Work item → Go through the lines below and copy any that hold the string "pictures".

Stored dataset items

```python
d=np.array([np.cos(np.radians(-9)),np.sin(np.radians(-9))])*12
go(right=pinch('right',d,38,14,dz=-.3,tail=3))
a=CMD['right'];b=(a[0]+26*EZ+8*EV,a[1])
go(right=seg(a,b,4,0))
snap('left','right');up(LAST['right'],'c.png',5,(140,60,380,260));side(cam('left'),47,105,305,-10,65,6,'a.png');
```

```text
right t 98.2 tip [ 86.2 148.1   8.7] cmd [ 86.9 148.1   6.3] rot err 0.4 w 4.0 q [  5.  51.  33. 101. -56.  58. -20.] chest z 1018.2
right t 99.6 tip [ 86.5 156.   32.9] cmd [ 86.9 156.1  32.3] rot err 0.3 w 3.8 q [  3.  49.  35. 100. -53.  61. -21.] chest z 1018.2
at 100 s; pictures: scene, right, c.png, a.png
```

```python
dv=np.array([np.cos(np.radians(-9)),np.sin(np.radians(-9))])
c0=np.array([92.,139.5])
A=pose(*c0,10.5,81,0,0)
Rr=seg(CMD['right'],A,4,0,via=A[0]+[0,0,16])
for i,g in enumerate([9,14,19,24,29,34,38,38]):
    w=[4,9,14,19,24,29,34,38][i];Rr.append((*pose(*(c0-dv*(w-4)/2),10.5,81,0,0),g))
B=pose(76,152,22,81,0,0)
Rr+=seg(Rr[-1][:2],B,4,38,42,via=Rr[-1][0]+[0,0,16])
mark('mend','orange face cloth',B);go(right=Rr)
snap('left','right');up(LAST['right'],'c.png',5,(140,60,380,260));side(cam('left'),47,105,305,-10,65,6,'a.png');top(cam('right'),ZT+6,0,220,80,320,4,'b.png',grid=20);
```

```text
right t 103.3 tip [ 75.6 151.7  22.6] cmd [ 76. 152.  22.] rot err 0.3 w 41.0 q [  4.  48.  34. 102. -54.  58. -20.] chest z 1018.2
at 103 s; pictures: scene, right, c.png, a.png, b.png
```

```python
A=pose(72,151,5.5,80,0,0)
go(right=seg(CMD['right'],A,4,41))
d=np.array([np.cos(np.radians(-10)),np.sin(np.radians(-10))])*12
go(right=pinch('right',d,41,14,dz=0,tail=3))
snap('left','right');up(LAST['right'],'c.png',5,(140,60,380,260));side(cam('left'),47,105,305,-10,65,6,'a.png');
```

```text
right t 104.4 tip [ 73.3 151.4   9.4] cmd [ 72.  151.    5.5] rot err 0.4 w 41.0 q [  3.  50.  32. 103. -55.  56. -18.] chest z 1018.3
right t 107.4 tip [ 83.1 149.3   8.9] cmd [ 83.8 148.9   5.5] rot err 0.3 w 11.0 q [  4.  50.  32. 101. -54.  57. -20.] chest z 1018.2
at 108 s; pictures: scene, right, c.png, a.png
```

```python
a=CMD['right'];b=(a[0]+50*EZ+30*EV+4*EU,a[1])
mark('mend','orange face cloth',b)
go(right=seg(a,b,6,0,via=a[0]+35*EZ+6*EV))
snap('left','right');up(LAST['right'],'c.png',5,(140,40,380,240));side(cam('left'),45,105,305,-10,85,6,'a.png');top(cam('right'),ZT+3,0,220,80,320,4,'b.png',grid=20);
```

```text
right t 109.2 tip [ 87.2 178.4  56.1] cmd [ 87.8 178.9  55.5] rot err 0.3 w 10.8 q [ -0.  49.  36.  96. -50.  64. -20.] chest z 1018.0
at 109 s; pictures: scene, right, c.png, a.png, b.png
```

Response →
at 100 s; pictures: scene, right, c.png, a.png
at 103 s; pictures: scene, right, c.png, a.png, b.png
at 108 s; pictures: scene, right, c.png, a.png
at 109 s; pictures: scene, right, c.png, a.png, b.png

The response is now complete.